Transformer架构最初是为翻译而设计的。在训练期间，编码器接收某种语言的输入(句子)，而解码器接收所需目标语言的相同句子。在编码器中，注意力层可以使用句子中的所有单词(因为，正如我们刚刚看到的，给定单词的翻译可以依赖于句子中后面和之前的内容)。然而，解码器是按顺序工作的，并且只能注意它已经翻译的句子中的单词(因此，只能注意当前正在生成的单词之前的单词)。例如，当我们预测了翻译目标的前三个单词时，我们将它们提供给解码器，然后解码器使用编码器的所有输入来尝试预测第四个单词。

To speed things up during training (when the model has access to target sentences), the decoder is fed the whole target, but it is not allowed to use future words (if it had access to the word at position 2 when trying to predict the word at position 2, the problem would not be very hard!). For instance, when trying to predict the fourth word, the attention layer will only have access to the words in positions 1 to 3.

为了在训练期间加快速度(当模型可以访问目标句子时)，解码器被提供整个目标，但不允许使用未来的单词(如果它在尝试预测位置2的单词时可以访问位置2的单词，问题就不会很难！)。例如，当试图预测第四个单词时，注意力层将只能访问位置1到3的单词。

The original Transformer architecture looked like this, with the encoder on the left and the decoder on the right:

最初的Transformer架构是这样的，编码器在左边，解码器在右边：

Note that the first attention layer in a decoder block pays attention to all (past) inputs to the decoder, but the second attention layer uses the output of the encoder. It can thus access the whole input sentence to best predict the current word. This is very useful as different languages can have grammatical rules that put the words in different orders, or some context provided later in the sentence may be helpful to determine the best translation of a given word.

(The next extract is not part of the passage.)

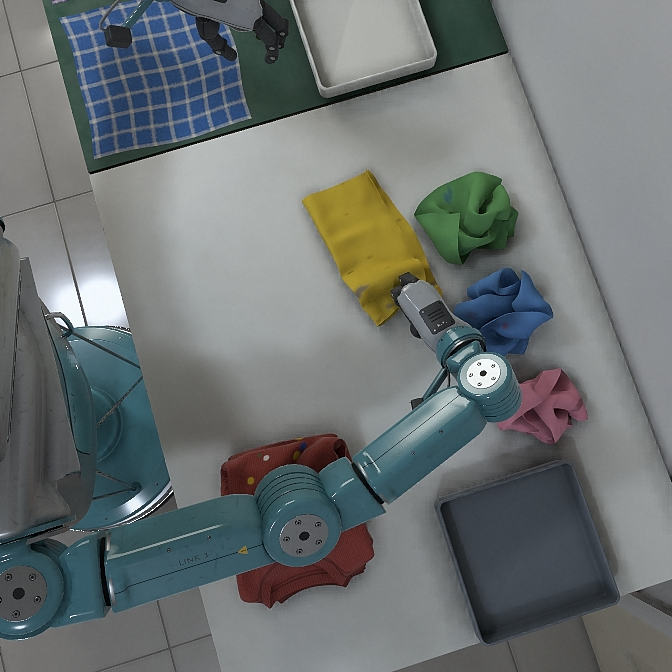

Transformers的体系结构模型Transformers的体系结构注意，解码器块中的第一个关注层关注解码器的所有(过去的)输入，但第二个关注层使用编码器的输出。因此，它可以访问整个输入句子以最好地预测当前单词。这非常有用，因为不同的语言可以具有将单词按不同顺序排列的语法规则，或者句子中后面提供的一些上下文可能有助于确定给定单词的最佳翻译。

The attention mask can also be used in the encoder/decoder to prevent the model from paying attention to some special words — for instance, the special padding word used to make all the inputs the same length when batching together sentences.

注意掩码也可以用在编解码器中，以防止模型注意到一些特殊的单词-例如，在成批处理句子时，用于使所有输入的长度相同的特殊填充单词。

Architectures vs. checkpoints

架构与检查点

As we dive into Transformer models in this course, you’ll see mentions of architectures and checkpoints as well as models. These terms all have slightly different meanings:

当我们在本课程中深入研究Transformer模型时，您将看到对体系结构和检查点以及模型的提及。这些术语的含义都略有不同：

• Architecture: This is the skeleton of the model — the definition of each layer and each operation that happens within the model.
• Checkpoints: These are the weights that will be loaded in a given architecture.
• Model: This is an umbrella term that isn’t as precise as “architecture” or “checkpoint”: it can mean both. This course will specify architecture or checkpoint when it matters to reduce ambiguity.

For example, BERT is an architecture while bert-base-cased, a set of weights trained by the Google team for the first release of BERT, is a checkpoint. However, one can say “the BERT model” and “the bert-base-cased model.”

架构：这是模型的骨架–模型中发生的每一层和每个操作的定义。检查点：这些是将加载到给定架构中的权重。模型：这是一个总括术语，不像“架构”或“检查点”那样精确：它可以同时表示两者。本课程将在需要减少歧义时指定架构或检查点。例如，BERT是一个架构，而`bert-base-case‘是一个检查点，这是Google团队为BERT的第一个版本训练的一组权重。然而，人们可以说“伯特模型”和“‘伯特基例’模型。”